We are used to thinking in terms of dualisms in India—the rich versus the poor, urban versus rural, upper versus lower castes, and so on. The most striking dualism of today's India is, however, the contrast between our vibrant private space and the impoverished public space. What could stop our future is the latter—our governance. Obviously, we need both economic growth and robust political institutions to be successful. Although we may rely more on markets now, we still need clean and efficient civil servants to regulate them. Some economists, I know, secretly hope that the states would become completely bankrupt because this will force the pace of market oriented reform. However, one does wish that Indians would begin to trust the market a little bit more. As with everything in India, this too will take time, I expect.

We tend to forget that liberal democracy based on free markets is a relatively new idea in human history.

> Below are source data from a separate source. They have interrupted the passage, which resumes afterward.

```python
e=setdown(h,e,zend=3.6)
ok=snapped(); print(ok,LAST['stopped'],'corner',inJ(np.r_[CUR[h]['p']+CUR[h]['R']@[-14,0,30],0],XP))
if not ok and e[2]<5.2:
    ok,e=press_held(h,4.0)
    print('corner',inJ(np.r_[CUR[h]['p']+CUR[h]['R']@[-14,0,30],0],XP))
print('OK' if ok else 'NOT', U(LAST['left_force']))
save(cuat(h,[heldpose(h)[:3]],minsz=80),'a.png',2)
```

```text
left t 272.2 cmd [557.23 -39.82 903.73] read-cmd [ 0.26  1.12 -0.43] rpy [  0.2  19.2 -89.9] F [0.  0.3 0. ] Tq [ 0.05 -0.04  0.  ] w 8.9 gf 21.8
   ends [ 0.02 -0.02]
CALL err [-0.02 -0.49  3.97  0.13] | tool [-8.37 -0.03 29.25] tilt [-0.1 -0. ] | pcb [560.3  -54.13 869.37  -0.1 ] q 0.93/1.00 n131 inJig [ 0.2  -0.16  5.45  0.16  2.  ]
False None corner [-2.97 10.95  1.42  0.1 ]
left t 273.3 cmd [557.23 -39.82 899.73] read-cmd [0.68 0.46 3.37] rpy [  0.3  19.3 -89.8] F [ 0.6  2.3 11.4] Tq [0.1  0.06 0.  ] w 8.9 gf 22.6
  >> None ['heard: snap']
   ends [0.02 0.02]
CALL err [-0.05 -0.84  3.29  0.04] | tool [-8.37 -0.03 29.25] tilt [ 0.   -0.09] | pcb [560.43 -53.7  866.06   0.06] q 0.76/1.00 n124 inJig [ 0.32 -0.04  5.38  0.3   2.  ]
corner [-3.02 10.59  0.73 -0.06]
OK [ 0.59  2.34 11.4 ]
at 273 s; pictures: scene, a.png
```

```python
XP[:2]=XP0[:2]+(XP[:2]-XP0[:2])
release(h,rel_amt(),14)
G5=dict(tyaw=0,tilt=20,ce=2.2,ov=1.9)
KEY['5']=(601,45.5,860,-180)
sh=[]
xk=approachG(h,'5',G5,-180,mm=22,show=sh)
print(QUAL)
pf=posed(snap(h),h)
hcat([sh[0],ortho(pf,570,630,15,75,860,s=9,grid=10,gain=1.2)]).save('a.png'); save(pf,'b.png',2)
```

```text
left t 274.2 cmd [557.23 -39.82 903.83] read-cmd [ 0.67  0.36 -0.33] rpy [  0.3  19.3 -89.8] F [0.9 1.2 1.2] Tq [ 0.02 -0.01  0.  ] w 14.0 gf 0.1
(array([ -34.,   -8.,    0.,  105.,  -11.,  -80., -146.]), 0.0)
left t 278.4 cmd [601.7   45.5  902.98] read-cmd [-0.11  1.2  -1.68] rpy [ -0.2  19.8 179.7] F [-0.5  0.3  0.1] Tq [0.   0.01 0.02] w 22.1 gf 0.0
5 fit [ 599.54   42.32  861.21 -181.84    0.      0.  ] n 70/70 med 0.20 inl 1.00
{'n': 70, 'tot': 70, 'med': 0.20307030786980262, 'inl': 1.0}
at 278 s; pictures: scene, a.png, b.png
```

In 1776 there was one liberal democracy—the United States; in 1790, there were three, including France; in 1848 there were only five; in 1975 there were still only 31. Today 120 of the world's 200 or so states claim to be democracies, with more than 50 percent of the world's population residing in them (although Freedom House, an American think tank, counts only 86 countries as properly free).9 Clearly, there has been a liberal revolution around the globe, accelerated in part by communism's collapse. More than fifty countries are engaged in economic reform as they transition from inward looking, autarchic economies to open, market driven ones. India is one of these, and among the best placed to make a quick and successful transition to capitalism. Unlike Russia, it has had a highly developed national market, going back to the days before the British came in the 17th century, and this was integrated further when the railways came in the 19th century. Unlike China, it has had a robust, indigenous financial system, which was upgraded into a modern banking system in the early 20th century. Despite Nehruvian socialism, three fourths of the economy has been in private hands, including all of agriculture. (However, one must not underestimate the massive controls that exist in Indian agriculture and continue to bind it.) Roads, ports, irrigation, power, banking, insurance, airlines, railways were government monopolies, but the public sector accounted for less than a quarter of the domestic product. Unlike Russia and China, India also has clearly defined property rights, well-developed commercial law, and English speaking entrepreneurial class. With all these advantages, why does India remain half reformed. Why doesn't it quickly become an attractive place for private investment?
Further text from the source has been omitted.